По воскресеньям Сергей с Ванюшей ходят на добровольные работы – чтобы посмотреть город и добыть хлеба. Во время одной из таких вылазок они уходят довольно далеко, чем привлекают к себе внимание немцев. Вдогонку за ними посылают патруль. Лишь благодаря уверенному поведению Ванюши при обыске у них не замечают пистолеты. Для Сергея Ванюша – образец для подражания, он ищет его уважения, но полной доверительности так и не появляется. За несколько недель до конца войны в лагере появляются власовцы, от которых немцы стараются избавиться. К ним неприязненно относятся и русские, и немцы. Герой с интересом наблюдает за ними, затравленными, предавшими и преданными.

Самое главное в течение последних недель перед победой – ожидание расстрела: ходят слухи, что немцы никого в живых не оставят. Именно на этот случай в лагере и накапливается оружие. Весной 1945-го уже мало работают, очень много времени заключенные проводят в бомбоубежище – союзники бомбят Германию. Однажды ночью лагерники пытаются казнить старшего мастера. Пленные и Сергей выбираются из лагеря, доходят до его дома, но предприятие оканчивается неудачно.

Через несколько дней в лагерь приходят американцы. Описываются «сумасшедшие воскресные дни освобождения. Невидимый под солнцем огонь трещал на лагерном плацу. Горело сухое, травленное нашим дыханием дерево —.бессонные лагерники жгли вытащенные из бараков нары. Рушилась с танковым лязгом империя, а здесь была такая тишина, что слышно было, как солнце светит».
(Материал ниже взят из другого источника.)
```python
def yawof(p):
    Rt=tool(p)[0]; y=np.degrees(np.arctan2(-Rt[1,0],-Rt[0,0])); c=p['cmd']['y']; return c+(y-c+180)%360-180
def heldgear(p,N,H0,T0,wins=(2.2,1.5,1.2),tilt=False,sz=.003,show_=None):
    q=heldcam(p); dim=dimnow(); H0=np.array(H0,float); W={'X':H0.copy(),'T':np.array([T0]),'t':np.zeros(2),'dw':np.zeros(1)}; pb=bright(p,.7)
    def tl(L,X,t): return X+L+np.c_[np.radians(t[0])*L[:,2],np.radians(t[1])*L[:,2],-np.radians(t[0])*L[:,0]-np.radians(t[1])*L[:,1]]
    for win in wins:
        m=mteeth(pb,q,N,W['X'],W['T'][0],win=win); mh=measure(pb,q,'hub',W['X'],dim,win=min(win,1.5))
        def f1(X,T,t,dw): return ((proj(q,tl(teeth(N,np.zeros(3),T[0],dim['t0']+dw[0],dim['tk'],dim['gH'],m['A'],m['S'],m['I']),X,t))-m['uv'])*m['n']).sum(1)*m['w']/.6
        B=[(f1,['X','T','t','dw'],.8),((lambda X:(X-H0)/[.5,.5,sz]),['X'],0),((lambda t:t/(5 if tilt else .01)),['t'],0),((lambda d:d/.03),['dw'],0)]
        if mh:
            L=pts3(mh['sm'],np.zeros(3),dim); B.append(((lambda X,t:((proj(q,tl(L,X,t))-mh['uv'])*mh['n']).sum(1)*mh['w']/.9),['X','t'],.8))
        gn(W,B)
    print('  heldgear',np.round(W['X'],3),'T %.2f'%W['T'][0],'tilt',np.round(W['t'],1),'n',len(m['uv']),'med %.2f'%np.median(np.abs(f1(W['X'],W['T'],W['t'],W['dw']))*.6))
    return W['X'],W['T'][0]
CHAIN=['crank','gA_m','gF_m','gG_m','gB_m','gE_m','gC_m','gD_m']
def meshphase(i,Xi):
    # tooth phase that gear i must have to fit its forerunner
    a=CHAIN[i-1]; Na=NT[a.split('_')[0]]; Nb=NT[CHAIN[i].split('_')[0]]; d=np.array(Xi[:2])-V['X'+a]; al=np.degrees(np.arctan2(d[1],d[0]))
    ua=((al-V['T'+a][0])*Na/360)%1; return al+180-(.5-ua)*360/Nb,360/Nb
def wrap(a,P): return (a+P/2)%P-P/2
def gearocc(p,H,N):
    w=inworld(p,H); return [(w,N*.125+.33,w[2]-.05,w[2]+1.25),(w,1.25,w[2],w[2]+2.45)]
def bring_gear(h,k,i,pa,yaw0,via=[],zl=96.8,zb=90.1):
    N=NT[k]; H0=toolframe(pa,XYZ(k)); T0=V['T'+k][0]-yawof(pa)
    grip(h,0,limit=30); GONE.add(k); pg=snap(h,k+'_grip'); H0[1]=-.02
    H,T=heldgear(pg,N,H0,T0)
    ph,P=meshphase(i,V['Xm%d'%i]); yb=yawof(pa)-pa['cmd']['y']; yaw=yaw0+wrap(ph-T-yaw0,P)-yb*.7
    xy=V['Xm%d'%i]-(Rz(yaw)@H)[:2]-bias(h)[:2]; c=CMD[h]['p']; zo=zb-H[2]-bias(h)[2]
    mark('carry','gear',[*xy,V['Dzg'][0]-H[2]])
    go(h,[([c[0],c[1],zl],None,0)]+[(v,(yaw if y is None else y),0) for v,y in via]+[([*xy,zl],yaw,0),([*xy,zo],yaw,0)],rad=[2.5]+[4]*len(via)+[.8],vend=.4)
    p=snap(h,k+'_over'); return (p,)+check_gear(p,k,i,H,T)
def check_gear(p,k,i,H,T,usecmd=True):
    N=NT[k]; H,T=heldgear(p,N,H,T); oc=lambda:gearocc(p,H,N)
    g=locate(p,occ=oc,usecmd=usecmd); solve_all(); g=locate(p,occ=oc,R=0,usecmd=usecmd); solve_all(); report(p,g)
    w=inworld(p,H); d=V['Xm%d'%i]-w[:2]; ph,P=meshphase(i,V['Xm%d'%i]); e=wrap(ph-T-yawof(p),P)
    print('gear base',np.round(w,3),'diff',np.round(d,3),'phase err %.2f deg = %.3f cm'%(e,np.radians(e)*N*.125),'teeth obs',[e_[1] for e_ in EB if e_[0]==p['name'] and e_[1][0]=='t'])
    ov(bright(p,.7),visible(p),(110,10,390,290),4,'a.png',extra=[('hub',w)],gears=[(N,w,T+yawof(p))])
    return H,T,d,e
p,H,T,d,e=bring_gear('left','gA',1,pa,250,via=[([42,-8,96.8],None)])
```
Сергей с приятелями пробираются из американской зоны оккупации на восток – к своим. Они проходят

через толпы обезоруженных немцев, чувствуя их ненависть к себе. В одну из ночей их чуть не убивают. Странствия по американской территории длятся до августа 1945-го, пока под Магдебургом их не передают русским. «К новому, 1946 г. я был дома. Вернулся с ощущением, что знаю о жизни все. Однако мне потребовалось тридцать лет жизненного опыта, чтобы я сумел кое-что рассказать о своих главных жизненных переживаниях».

Л. А. Данилкин

Юрии Павлович Казаков [1927–1982]

Двое в декабре

Рассказ (1962)

Он долго ждал ее на вокзале. Был морозный солнечный день, и ему нравилось обилие лыжников, скрип свежего снега и предстоящие им два дня: сначала – электричка, а потом – двадцать километров по лесам и полям на лыжах к поселку, в котором у него маленькая дачка, а после ночевки они еще покатаются и домой возвращаться будут уже вечером. Она немного опаздывала, но это была чуть ли не единственная ее слабость. Когда он наконец увидел ее, запыхавшуюся, в красной шапочке, с выбившимися прядками волос, то подумал, как она красива, и как хорошо одета, и что опаздывает она, наверное, потому, что хочет быть всегда красивой. В вагоне электрички было шумно, тесно от рюкзаков и лыж. Он вышел покурить в тамбур. Думал о том, как странно устроен человек. Вот он – юрист, и ему уже тридцать лет, а ничего особенного он не совершил, как мечтал в юности, и у него много причин грустить, а он не грустит – ему хорошо.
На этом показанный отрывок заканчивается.